Même au cœur de Kosyam, des voix ne tarderont pas à s’élever un jour pour décrier les comportements de demi-dieux (Directeurs, Officiers, Protocoles) dans cette forteresse d’alors où tous les coups financiers fumants étaient permis en toute impunité. Certains tiennent encore les rênes du pouvoir. D’autres, tout en criant aux victimes, tentent de s’agripper politiquement. Les lois sur les marchés publics et la gestion des fonds de l’Etat ont beau exister, elles ont été foulées au pied. Des fournisseurs et des prestataires de service du Palais présidentiel sont toujours là à implorer le Tout Puissant qu’un bon Samaritain vienne à leur secours pour éclaircir les raisons du non-paiement de leurs factures depuis des années. Tout porte à croire que ce bastion du pouvoir, disposant d’un Directeur des affaires administratives et financières (DAF) et d’un Directeur des marchés publics (DMP), a toujours réglé ses commandes. Mais les représentants du ministère des Finances n’étaient que des épouvantails pour faire croire aux naïfs que « Même au sein de la Présidence du Faso, le ministère de l’Economie et des Finances garde un œil sur les dépenses ». Factures parallèles, surfacturations, détournements, refus délibérés d’honorer des factures payées sont légion. Si le contentieux du passif présidentiel avec les fournisseurs n’est pas vidé avec le Président du Faso à venir, son successeur démocratiquement élu devra s’en charger pour vider ce haut lieu de ses vautours avides d’argent.

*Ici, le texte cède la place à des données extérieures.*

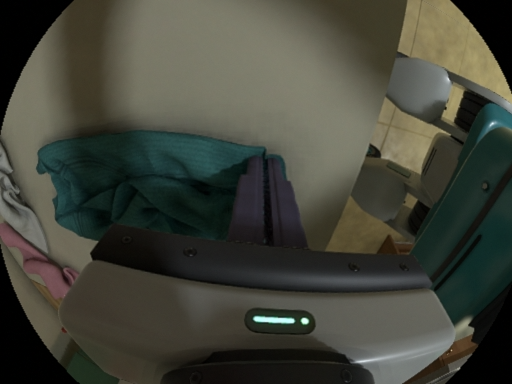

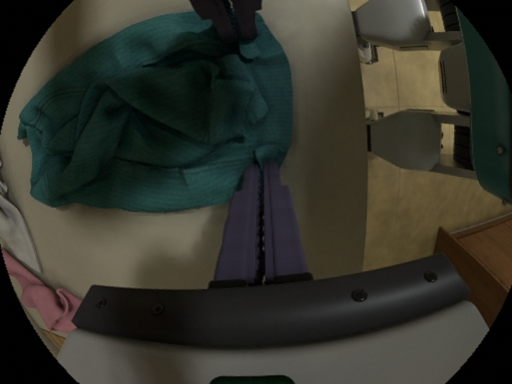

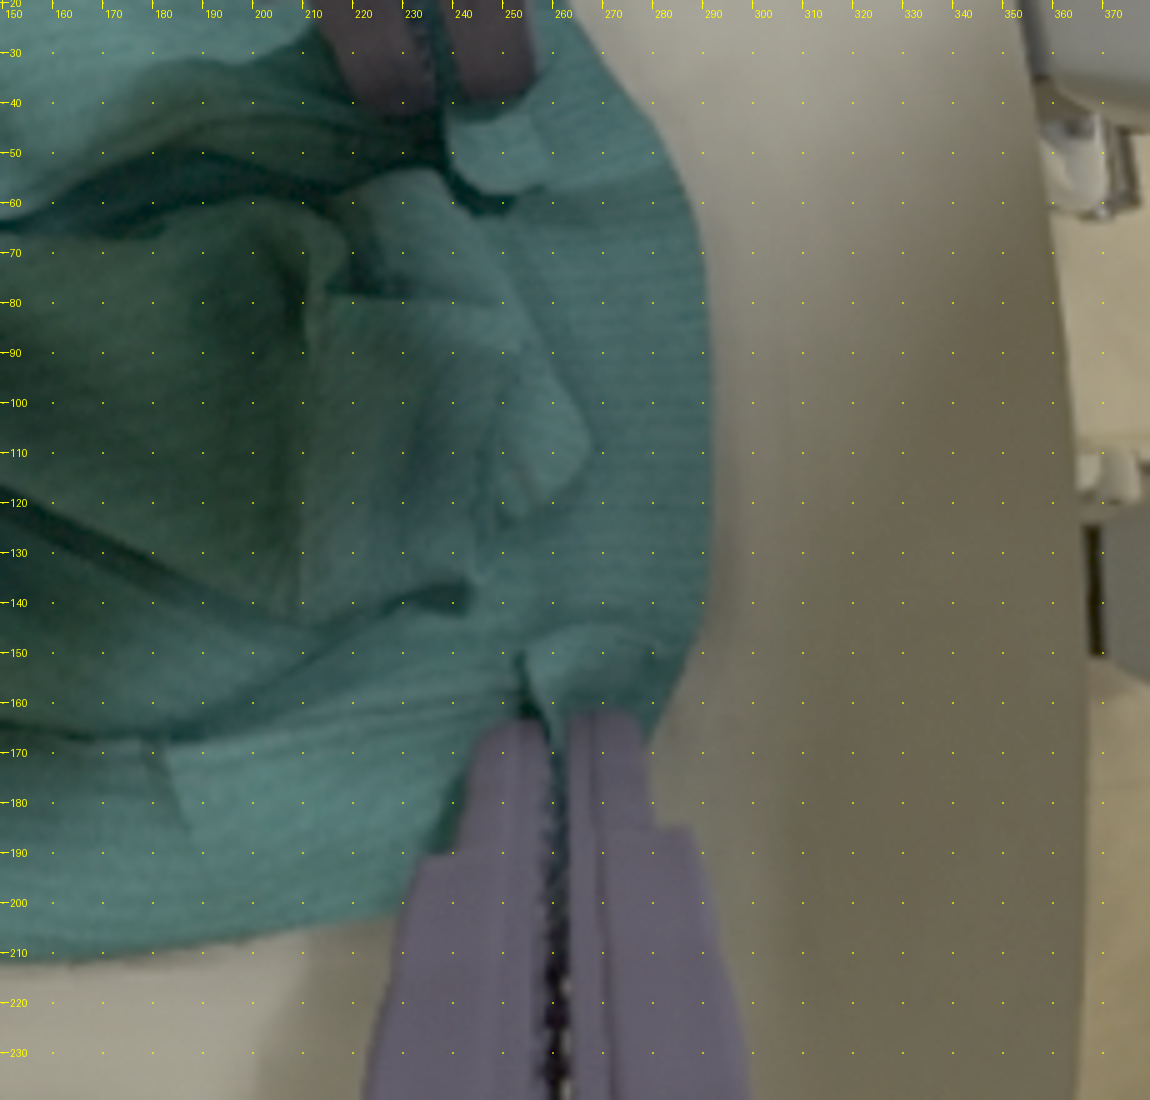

Les prérogatives dévolues du DAF et du DMP de la Présidence étaient confinées entre les mains des bras droit du Président du Faso, qui pour les infrastructures, qui pour les commandes de véhicules, qui pour l’avion présidentiel, usaient de subterfuges pour s’offrir un matelas d’argent au grand dam du Trésor public et des activités des opérateurs économiques. Le partage du gombo entre « fidèles parmi les fidèles » a passé outre, au vu et au su de tout le monde, l’orthodoxie financière dans un Etat de droit. Que les polémistes s’avisent, il n’est point question ici ni de fonds secrets ni de dépenses de souveraineté. Il s’agit de la gestion courante de deniers publics traditionnels.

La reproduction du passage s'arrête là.